Es curiosa esta sensación, haber descartado trescientas noventa y, sin embargo, no saber cómo o por qué descartar otras tres. Y cuando me queden tres, aún me resta algo más difícil, decidir cuál es mejor según mi torpe criterio, decidir cómo o por qué ordenar su calidad.
Como si fuera fácil.
Miro el rostro de felicidad de nuestros colegas del jurado del Premio Planeta, mientras atraviesan la particular alfombra roja que el evento merece, y pienso que no se trata de lo mismo. No se atisba en ninguno de los rostros la más mínima tensión o duda o carga de responsabilidad. Supuestamente van a decidir el futuro de un autor o autora y de una obra, pero tengo la impresión de que allí hay de todo menos misterio, suspense o duda.

Trescientos setenta y tres. Los ojos se me pegan a los párpados. Según mis costumbres, no debería ser tan tarde para las células de mi organismo, aún debería estar al menos media hora o tres cuartos aquí sentado, pero el peso infinito de mis párpados lo está convirtiendo en un suplicio.
Aún así resisto un poco más y me pongo a leer los titulares de la prensa. Una manía, supongo. Y me encuentro con la información que amedrentará o alertará a tantos: cuatro posibles nuevos casos de contagio con el virus del ébola.
No quiero alarmarme, es mejor esperar, y soñar con que, como otros, serán cuatro nuevos negativos casos.

Trescientos setenta y cuatro. Leo su título, y sé a ciencia cierta que se un título genial, uno de esos títulos que a uno le hubiera gustado poner en alguna de sus obras. Aplaudir en silencio a la autora que pensó algo así: Mi color favorito es verte.

Trescientos setenta y cinco. Saber, antes de que los datos se integren en el caudal de conocimientos, que ahora transitamos una empinadísima subida de la montaña rusa, tan empinada que parece vertical, cuarenta y cinco grados sobre el suelo.
Mirar a tu alrededor e intuir que un sufrimiento semejante al tuyo anida en demasiados lugares, en tantas familias.
Confirmar, de nuevo, que todo el dinero que se destine a esta tarea de aliviar y sanar el dolor, la enfermedad es poco, siempre será poco.

Trescientos setenta y seis.
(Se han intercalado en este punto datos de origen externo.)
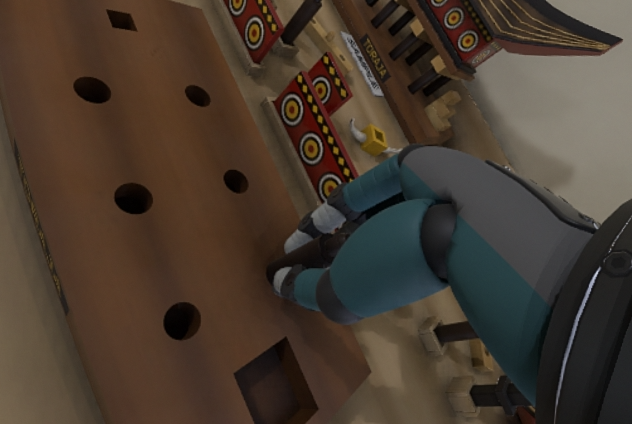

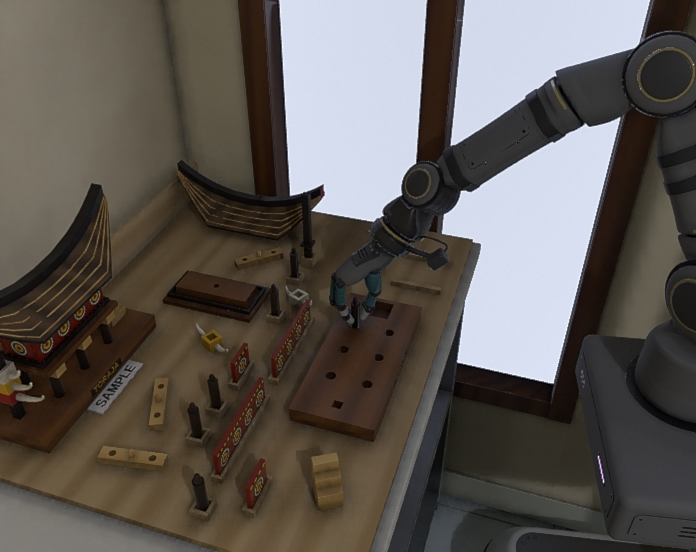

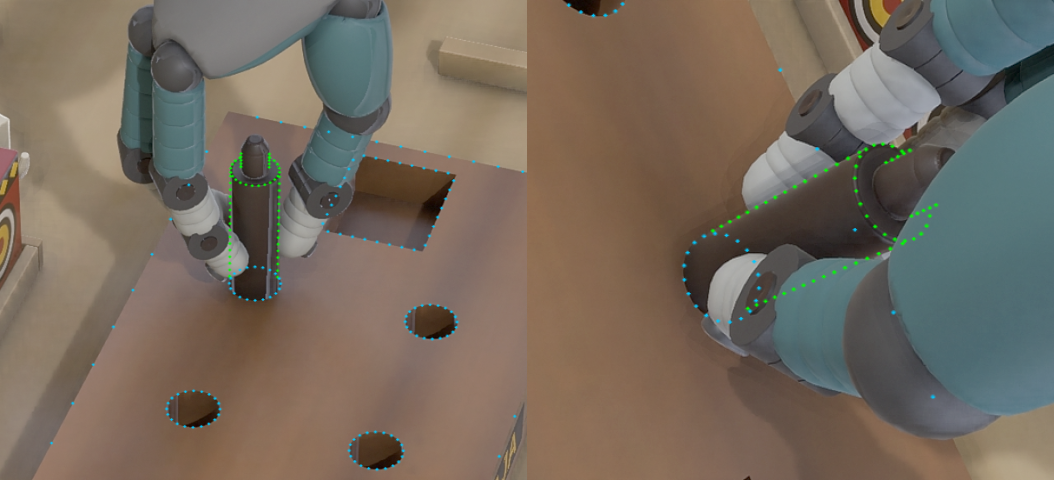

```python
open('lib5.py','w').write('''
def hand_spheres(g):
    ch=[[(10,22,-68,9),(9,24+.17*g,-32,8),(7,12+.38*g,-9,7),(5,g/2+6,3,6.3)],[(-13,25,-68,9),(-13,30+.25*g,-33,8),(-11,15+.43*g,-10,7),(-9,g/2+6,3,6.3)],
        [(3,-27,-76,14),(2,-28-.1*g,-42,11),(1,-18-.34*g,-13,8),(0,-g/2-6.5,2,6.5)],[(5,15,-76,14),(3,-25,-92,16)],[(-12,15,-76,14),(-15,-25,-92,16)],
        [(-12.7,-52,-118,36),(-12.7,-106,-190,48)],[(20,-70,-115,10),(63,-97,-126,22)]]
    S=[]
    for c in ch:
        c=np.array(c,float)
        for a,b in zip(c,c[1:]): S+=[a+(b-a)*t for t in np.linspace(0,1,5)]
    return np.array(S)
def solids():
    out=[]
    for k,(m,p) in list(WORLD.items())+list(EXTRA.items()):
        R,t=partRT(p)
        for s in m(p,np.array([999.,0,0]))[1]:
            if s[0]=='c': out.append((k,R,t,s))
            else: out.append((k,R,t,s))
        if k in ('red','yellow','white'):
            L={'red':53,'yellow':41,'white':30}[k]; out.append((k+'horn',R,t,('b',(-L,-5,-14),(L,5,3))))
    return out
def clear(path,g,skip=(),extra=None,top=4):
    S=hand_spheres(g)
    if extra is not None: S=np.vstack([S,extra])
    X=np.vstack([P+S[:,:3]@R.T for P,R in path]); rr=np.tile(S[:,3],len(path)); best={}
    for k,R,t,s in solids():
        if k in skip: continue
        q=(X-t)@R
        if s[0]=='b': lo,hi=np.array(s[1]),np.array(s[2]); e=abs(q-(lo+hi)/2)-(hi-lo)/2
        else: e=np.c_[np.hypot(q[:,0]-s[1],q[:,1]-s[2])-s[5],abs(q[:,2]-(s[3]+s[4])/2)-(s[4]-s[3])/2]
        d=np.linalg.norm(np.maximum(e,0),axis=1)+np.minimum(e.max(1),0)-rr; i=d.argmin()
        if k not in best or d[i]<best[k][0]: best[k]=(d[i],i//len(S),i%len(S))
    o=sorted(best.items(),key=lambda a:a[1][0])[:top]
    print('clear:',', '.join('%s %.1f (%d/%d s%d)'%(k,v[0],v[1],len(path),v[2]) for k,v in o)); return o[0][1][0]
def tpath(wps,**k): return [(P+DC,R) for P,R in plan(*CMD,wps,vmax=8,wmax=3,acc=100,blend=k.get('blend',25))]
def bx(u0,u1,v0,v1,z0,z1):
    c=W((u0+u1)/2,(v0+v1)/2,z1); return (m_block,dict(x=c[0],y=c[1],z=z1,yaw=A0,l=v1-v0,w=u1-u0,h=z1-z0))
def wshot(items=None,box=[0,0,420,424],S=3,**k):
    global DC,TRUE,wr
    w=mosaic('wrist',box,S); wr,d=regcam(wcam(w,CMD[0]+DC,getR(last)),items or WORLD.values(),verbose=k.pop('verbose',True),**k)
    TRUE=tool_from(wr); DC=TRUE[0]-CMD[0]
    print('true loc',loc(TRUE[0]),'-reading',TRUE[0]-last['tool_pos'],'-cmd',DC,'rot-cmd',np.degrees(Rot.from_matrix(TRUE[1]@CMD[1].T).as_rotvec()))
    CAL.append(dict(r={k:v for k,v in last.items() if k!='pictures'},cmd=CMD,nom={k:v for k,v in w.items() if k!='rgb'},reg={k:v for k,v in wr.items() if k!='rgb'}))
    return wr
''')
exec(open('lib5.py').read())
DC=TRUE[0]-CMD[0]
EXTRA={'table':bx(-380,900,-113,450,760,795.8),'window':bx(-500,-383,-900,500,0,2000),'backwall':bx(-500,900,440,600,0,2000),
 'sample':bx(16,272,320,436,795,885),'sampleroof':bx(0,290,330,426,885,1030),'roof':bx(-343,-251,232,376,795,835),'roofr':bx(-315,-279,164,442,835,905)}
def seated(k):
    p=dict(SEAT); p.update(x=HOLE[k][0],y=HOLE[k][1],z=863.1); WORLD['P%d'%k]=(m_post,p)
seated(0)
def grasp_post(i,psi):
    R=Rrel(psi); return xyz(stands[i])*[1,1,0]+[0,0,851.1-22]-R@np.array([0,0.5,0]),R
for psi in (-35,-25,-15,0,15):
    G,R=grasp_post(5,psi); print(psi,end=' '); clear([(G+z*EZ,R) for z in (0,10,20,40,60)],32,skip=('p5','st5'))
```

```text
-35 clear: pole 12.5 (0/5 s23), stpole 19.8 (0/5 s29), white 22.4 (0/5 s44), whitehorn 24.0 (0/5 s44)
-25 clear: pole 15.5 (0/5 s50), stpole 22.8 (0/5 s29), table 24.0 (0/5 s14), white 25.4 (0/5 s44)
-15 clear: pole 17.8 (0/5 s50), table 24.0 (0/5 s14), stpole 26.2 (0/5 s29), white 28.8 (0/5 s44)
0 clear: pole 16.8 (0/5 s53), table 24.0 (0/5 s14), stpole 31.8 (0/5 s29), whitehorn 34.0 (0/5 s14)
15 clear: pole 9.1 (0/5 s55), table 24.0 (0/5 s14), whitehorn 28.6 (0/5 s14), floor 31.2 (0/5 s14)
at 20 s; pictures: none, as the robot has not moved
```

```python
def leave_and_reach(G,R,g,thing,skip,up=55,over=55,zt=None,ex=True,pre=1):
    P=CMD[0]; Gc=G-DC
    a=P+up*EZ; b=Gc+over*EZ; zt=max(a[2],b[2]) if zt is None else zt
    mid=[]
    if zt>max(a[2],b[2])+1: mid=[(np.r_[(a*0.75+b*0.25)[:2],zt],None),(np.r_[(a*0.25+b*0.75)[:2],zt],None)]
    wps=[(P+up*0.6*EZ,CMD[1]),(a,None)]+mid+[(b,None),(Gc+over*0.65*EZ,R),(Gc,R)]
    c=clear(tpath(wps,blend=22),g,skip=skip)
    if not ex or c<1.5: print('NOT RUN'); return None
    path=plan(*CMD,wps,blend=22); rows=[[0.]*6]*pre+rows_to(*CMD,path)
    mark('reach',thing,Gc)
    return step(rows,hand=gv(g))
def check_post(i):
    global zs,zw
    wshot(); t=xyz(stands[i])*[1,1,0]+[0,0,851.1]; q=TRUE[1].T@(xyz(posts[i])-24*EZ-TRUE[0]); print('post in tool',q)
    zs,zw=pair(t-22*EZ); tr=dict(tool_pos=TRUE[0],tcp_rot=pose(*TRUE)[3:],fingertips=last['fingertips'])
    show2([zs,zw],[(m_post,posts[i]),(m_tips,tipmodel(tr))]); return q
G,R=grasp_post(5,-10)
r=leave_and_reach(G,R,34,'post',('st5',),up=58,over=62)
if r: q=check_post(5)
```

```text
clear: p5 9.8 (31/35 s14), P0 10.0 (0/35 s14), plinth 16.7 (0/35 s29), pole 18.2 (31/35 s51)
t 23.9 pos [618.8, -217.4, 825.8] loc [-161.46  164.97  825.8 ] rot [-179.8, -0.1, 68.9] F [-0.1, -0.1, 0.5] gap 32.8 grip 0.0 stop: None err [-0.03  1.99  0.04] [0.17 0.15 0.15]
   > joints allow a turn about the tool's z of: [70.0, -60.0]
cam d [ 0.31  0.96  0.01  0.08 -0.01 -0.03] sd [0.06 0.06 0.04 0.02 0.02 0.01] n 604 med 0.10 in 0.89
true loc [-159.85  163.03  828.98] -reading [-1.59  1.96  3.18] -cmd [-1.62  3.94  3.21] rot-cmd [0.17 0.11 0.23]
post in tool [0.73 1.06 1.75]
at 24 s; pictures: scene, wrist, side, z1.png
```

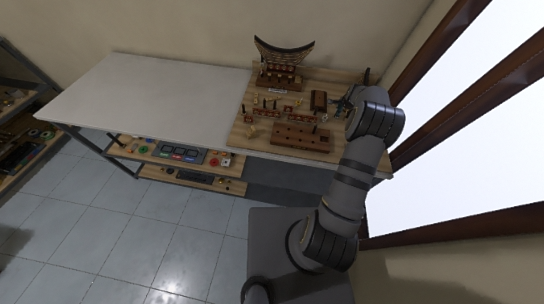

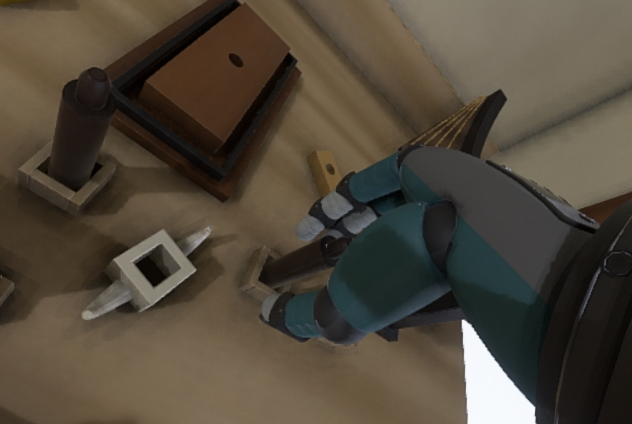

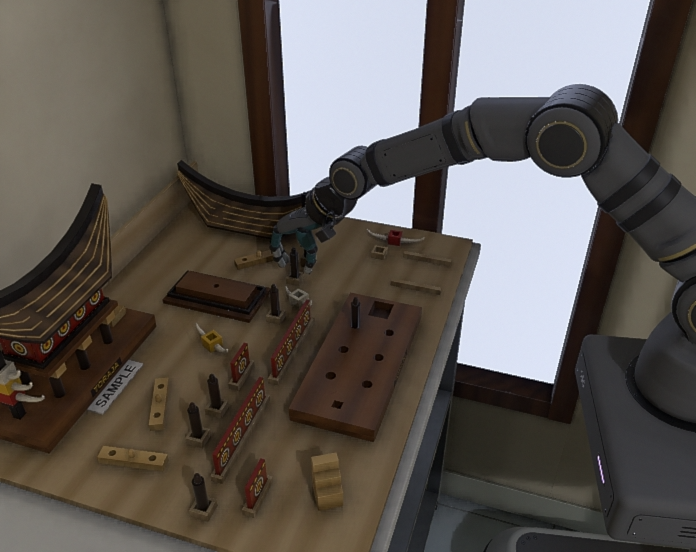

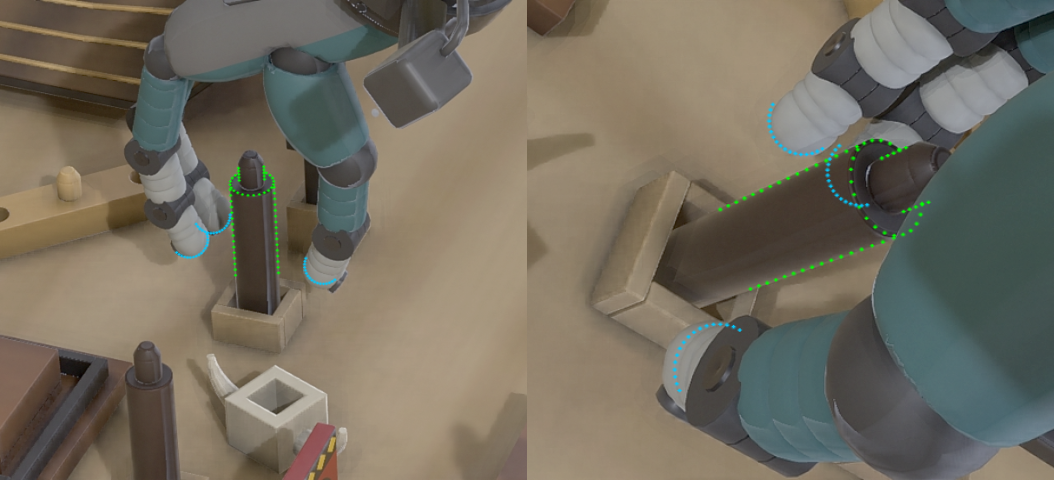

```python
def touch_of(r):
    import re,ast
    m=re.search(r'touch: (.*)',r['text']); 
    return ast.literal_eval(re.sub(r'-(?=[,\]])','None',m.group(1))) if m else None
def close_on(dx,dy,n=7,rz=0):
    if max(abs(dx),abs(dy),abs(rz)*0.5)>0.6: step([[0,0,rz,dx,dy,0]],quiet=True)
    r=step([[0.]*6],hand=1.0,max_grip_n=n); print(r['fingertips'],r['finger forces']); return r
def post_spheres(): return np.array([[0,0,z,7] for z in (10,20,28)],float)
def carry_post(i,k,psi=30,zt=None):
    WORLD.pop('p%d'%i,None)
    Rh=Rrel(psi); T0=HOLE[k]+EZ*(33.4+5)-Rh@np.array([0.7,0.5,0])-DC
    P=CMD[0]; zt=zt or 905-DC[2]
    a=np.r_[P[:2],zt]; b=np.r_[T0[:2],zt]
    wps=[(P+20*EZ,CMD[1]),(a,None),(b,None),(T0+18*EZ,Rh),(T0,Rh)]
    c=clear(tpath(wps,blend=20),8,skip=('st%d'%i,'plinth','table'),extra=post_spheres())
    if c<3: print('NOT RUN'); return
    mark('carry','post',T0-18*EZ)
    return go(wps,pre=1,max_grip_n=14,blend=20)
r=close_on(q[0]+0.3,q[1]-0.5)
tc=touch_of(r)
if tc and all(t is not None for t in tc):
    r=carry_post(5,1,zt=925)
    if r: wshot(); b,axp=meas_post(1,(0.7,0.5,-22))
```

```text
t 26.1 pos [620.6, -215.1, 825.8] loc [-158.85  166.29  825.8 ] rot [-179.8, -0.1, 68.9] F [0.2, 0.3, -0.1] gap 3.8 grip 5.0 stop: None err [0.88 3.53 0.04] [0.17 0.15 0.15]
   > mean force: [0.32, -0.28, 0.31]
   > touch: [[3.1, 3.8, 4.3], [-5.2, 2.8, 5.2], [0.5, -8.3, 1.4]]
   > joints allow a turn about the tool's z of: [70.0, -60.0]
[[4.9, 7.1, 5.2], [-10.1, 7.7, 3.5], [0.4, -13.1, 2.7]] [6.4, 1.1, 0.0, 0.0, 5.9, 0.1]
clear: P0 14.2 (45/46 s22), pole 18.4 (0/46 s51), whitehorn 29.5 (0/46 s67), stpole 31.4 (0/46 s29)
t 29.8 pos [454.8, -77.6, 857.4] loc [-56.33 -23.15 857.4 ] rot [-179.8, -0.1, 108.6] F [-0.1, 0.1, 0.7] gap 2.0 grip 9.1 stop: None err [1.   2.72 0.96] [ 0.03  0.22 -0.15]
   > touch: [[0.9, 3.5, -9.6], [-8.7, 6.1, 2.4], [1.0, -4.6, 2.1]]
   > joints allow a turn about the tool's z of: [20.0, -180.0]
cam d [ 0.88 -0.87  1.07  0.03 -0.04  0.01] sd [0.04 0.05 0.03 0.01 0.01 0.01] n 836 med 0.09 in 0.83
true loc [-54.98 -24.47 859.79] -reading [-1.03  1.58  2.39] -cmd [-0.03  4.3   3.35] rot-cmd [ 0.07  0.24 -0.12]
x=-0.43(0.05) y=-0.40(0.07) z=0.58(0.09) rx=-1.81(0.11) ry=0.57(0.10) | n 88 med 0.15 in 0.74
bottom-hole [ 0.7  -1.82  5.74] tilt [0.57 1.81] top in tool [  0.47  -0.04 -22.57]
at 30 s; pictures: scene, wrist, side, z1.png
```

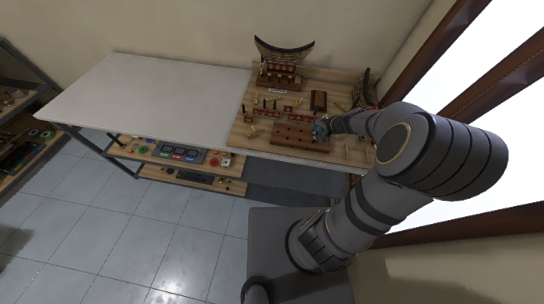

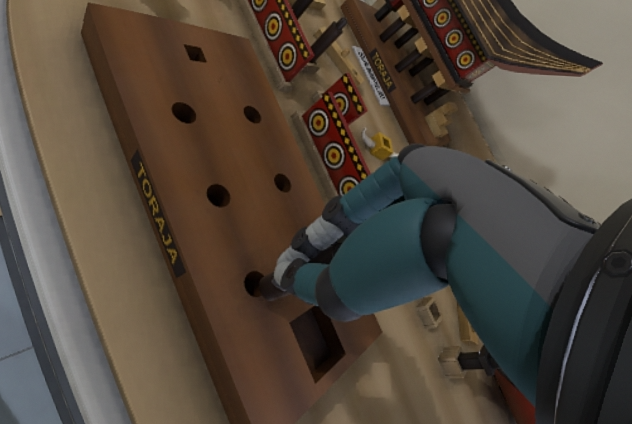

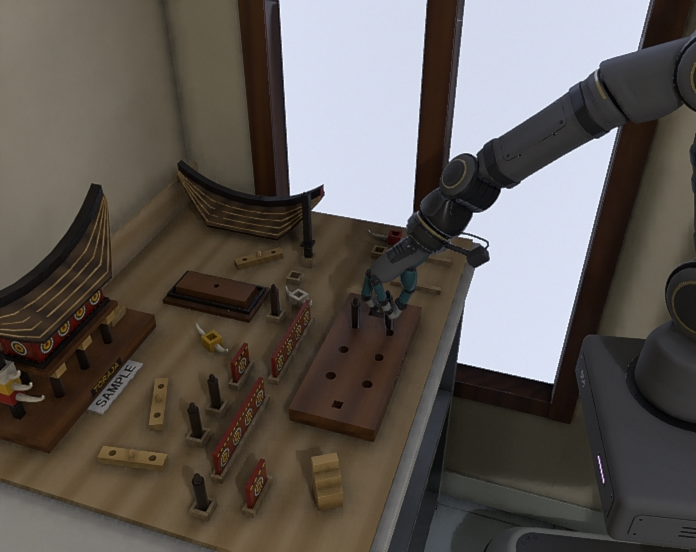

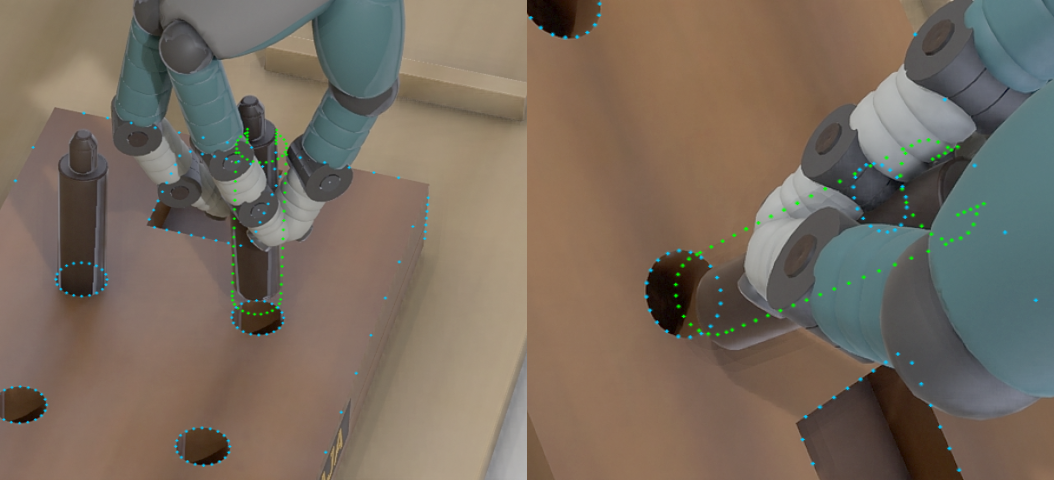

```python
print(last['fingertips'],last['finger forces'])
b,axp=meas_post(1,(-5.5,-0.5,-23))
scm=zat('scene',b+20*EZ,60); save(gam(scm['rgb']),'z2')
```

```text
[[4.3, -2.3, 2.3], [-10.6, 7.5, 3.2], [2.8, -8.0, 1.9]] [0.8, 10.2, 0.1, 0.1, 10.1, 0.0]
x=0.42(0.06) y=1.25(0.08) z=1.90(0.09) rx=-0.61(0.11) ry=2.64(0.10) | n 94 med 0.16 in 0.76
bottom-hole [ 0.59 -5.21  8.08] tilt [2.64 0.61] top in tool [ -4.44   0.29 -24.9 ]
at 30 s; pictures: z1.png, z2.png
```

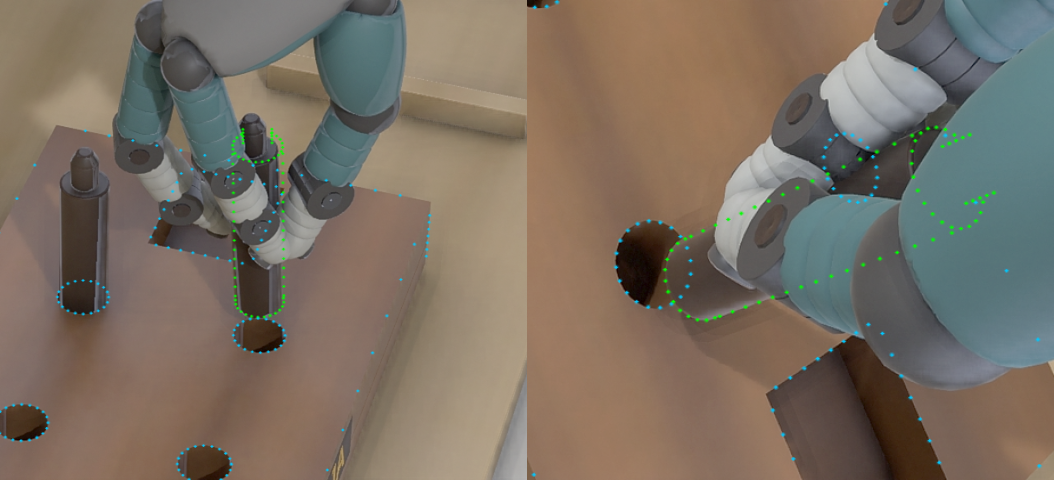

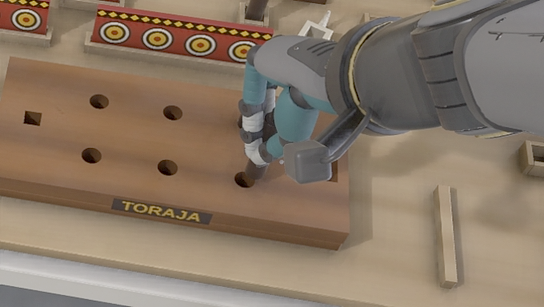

Llego a casa con la luz de la mañana temprana acariciándome en la espalda. El verano, subido a la grupa de viento africano, ha regresado estos días a hacernos una visita.
Pero es un poco melancólica, como esas visitas a destiempo, casi precipitadas, de quien se allega a ver a un conocido porque intuye que si no lo hace, no volverá a verlo con vida.
Las alamedas amarillean sobre las cúspides de los chopos, las castañas ruedan por el suelo, las hojas secas, crujientes, ocupan el lugar de su letargo, los días son mucho más cortos.
Y a pesar de todo, o precisamente por eso mismo, cómo se agradece una visita así, extemporánea y rápida.